Search is powered by SQLite FTS5 (full-text search). It indexes names, IPs, hostnames, serial numbers, descriptions, notes, and other key fields across all entity types.
Results show the entity type, name, and a highlighted snippet of the matching text. Click any result to jump directly to it.
Import / Export
Import (CSV)
- Navigate to Import in the sidebar
- Select the entity type (sites, servers, credentials, etc.)
- Upload a CSV file
- Preview the first 5 rows and map CSV columns to database fields
- Click Import — rows are inserted in a transaction (all or nothing on errors)
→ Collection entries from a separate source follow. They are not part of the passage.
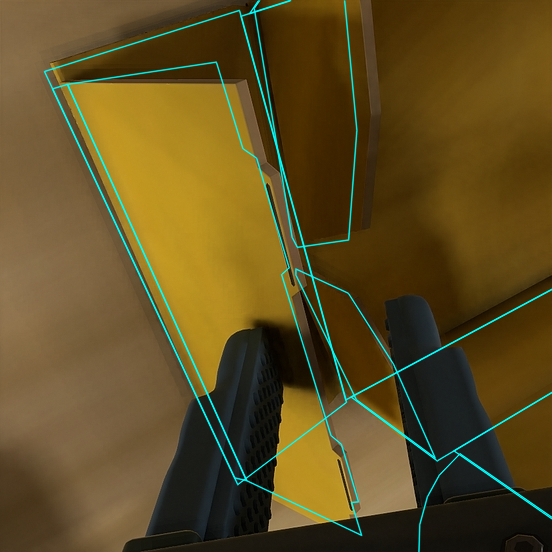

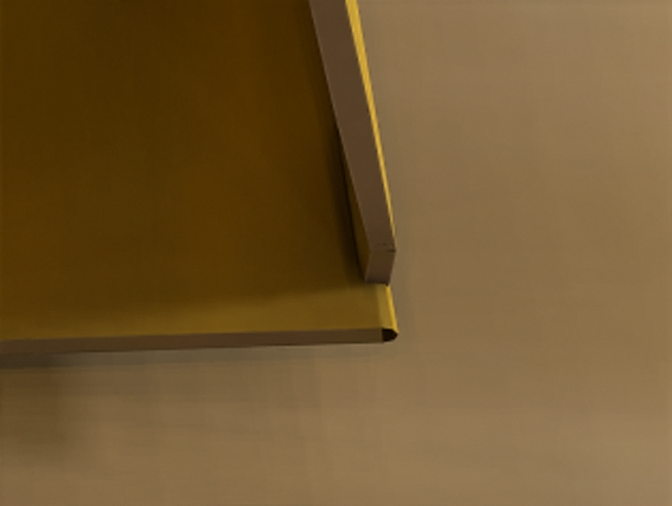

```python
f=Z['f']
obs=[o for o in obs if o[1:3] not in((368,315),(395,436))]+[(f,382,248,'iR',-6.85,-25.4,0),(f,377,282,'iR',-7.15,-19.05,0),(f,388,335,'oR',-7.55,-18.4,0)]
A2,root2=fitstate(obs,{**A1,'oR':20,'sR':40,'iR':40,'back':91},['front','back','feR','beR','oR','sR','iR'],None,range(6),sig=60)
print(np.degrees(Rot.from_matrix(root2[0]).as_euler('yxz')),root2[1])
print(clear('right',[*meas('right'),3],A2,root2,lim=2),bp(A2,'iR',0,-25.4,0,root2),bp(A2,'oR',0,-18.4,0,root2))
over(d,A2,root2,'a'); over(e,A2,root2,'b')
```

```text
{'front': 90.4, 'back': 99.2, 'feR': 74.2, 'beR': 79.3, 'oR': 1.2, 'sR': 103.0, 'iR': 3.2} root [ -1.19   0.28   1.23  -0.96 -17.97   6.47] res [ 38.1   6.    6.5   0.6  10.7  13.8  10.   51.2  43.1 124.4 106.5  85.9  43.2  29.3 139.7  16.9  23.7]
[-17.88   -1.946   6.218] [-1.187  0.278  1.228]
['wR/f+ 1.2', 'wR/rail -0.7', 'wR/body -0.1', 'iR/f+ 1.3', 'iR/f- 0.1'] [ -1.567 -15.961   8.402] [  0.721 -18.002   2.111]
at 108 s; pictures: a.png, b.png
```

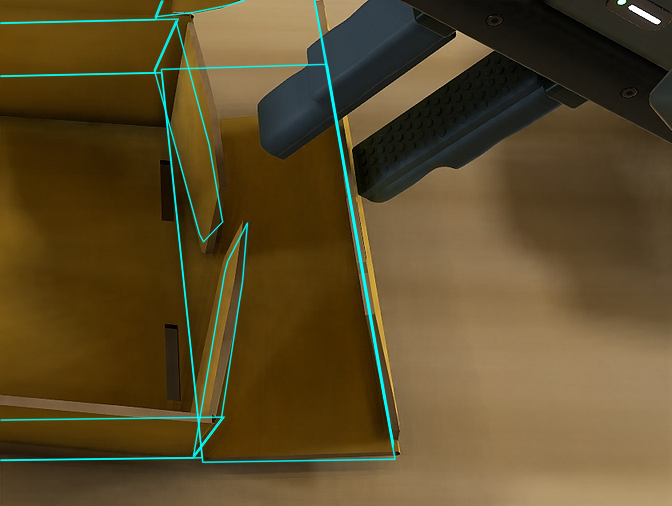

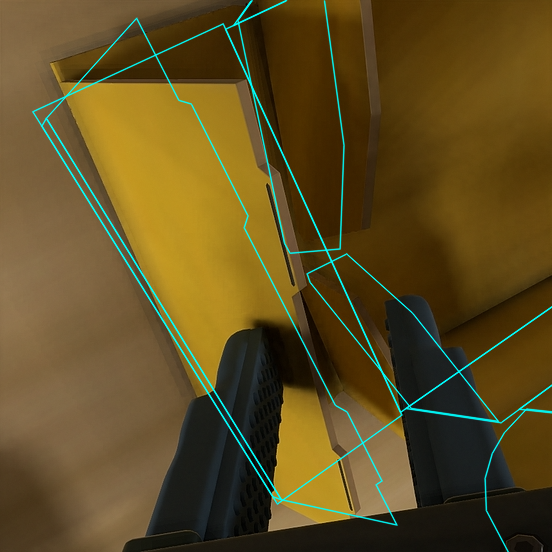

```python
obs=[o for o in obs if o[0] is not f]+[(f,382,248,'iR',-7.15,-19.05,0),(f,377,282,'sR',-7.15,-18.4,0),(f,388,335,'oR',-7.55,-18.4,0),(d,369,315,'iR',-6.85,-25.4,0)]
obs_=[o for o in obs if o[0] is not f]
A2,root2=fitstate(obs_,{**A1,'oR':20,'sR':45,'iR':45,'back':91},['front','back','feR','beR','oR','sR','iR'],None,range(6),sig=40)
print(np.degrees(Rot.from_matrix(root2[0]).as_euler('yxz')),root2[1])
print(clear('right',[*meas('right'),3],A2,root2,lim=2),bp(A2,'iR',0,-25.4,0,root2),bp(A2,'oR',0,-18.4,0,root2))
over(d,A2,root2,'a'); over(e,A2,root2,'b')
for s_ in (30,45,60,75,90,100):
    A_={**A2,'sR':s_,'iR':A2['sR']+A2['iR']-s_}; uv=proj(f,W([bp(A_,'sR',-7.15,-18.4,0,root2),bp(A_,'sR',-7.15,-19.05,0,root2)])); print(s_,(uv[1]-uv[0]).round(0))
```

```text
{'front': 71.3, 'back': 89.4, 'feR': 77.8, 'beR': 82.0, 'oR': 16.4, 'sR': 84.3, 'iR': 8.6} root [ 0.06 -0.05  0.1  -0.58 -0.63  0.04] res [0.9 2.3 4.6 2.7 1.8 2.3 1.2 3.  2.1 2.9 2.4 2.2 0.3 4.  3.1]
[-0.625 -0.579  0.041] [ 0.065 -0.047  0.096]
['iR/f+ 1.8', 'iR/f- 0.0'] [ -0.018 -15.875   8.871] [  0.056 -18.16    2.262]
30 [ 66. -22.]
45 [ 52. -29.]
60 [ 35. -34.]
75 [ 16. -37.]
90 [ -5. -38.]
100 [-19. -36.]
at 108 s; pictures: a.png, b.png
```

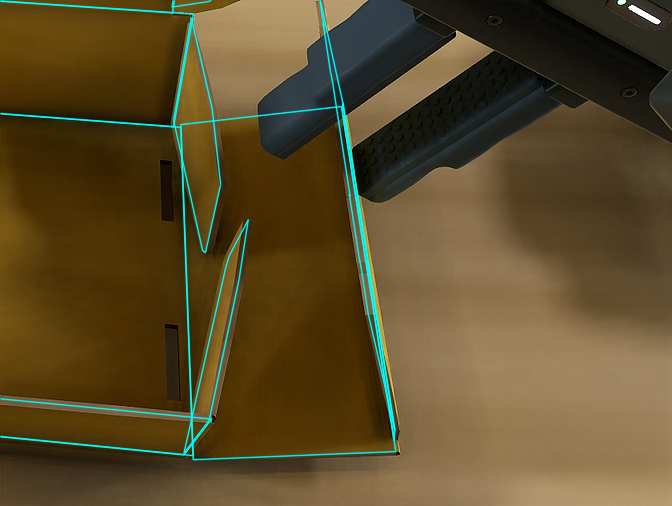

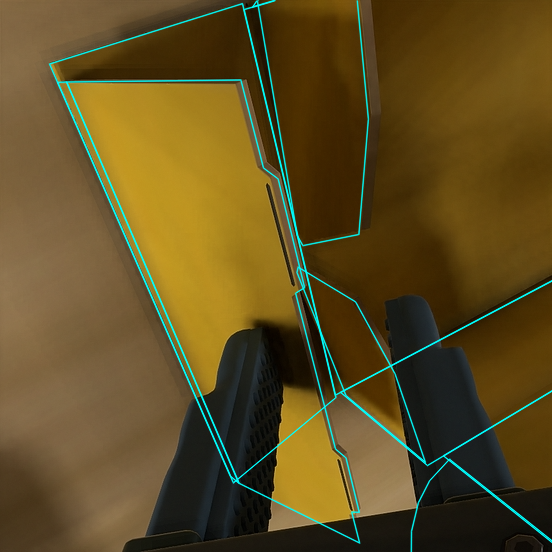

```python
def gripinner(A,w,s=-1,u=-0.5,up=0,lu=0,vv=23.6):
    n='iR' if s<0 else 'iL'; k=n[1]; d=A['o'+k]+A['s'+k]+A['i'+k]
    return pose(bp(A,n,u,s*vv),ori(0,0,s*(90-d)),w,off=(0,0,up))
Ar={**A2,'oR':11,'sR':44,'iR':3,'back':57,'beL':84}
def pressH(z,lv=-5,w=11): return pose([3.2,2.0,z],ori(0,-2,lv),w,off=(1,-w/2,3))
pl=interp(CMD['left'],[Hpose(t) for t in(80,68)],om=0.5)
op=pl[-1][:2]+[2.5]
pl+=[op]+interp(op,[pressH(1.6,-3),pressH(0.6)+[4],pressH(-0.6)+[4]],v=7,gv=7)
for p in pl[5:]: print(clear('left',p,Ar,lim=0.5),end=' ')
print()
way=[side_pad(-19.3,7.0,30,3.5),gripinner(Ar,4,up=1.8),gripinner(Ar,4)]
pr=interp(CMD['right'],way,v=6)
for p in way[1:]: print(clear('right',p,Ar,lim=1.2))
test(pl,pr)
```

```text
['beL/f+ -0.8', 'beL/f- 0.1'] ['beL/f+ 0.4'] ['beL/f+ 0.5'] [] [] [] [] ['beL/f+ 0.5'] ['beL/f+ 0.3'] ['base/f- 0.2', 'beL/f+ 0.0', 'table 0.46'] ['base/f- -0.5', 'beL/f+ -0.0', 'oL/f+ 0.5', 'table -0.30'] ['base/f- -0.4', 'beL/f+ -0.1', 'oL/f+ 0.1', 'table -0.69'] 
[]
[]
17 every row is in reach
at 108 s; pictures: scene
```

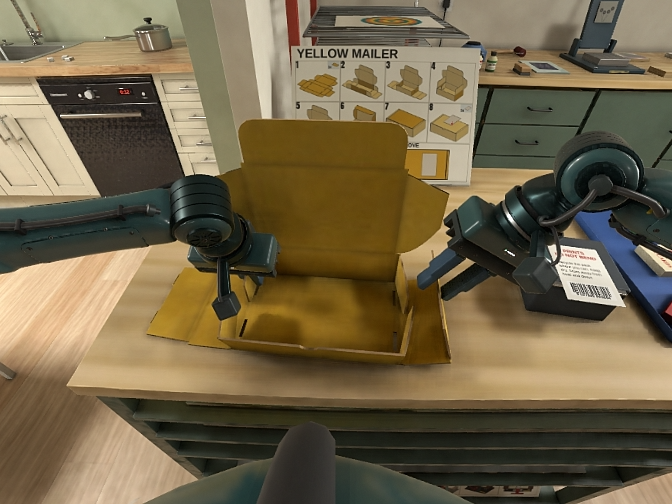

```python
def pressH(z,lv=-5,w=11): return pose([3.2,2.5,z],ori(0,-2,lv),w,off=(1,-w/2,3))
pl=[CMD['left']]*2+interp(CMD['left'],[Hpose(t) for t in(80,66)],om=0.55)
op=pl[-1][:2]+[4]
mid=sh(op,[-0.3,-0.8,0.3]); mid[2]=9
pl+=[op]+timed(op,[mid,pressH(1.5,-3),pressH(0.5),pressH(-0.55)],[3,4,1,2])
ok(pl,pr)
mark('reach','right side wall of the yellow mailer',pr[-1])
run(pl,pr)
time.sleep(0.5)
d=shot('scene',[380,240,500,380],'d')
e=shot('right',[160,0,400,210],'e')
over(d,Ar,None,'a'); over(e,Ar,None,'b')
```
Maximum file size: 50MB. UTF-8 and Latin-1 encodings are supported.
Export (XLSX / CSV)
From any entity list page, you can export the data. Supported formats:
- XLSX — styled Excel workbook with formatted headers
- CSV — plain comma-separated values
Credential passwords are automatically masked as [ENCRYPTED] in exports — they are never included in plaintext.
Audit Log
The audit log records every action in InfraDocs:
- create / update / delete — all CRUD operations on any entity
- reveal_password — every time a credential secret is viewed
- import — bulk import operations with row counts
- link_create — asset relationship creation
Each entry includes: timestamp, username, user ID, action, resource type, resource ID, details (JSON), and IP address.
User Management
Admins can create, edit, and delete users from Settings.
Creating users
Set the username, display name, password, and role. New users can optionally be flagged to change their password on first login.
Changing passwords
Users can change their own password. Admins can reset any user's password. Minimum length: 8 characters.
Deactivating users
Set a user's account to inactive to revoke access without deleting them. Their audit history is preserved.
Environment Variables
| Variable | Required | Default | Description |
|---|---|---|---|
JWT_SECRET | Required | Dev fallback | Signs auth tokens. openssl rand -hex 32 |
ENCRYPTION_KEY | Required | Dev fallback | AES-256-GCM key for credentials. openssl rand -hex 32 |
CORS_ORIGINS | No | http://localhost:3000 | Comma-separated allowed origins |
PORT | No | 3001 | Backend API port |
DB_PATH | No | ./data/infra.db | SQLite database file path |
NODE_ENV | No | — | Set to production to enforce required secrets |
Roles & Permissions
| Permission | admin | engineer | auditor | readonly |
|---|---|---|---|---|
| View all assets | ✅ | ✅ | ✅ | ✅ |
| Create / edit assets | ✅ | ✅ | ❌ | ❌ |
| Delete assets | ✅ | ❌ | ❌ | ❌ |
| Reveal credentials | ✅ | ✅ | ❌ | ❌ |
| Import data | ✅ | ✅ | ❌ | ❌ |
| Export data | ✅ | ✅ | ✅ | ✅ |
| View audit log | ✅ | ❌ | ✅ | ❌ |
| Manage users | ✅ | ❌ | ❌ | ❌ |
Security
Encryption
- Credentials at rest — AES-256-GCM with random IV per secret. Format:
iv:authTag:ciphertext(hex-encoded) - Passwords — bcrypt hash (cost factor 10), never stored in plaintext
- Auth tokens — JWT (HS256), 24-hour expiry
Access control
- All API endpoints require authentication (Bearer JWT)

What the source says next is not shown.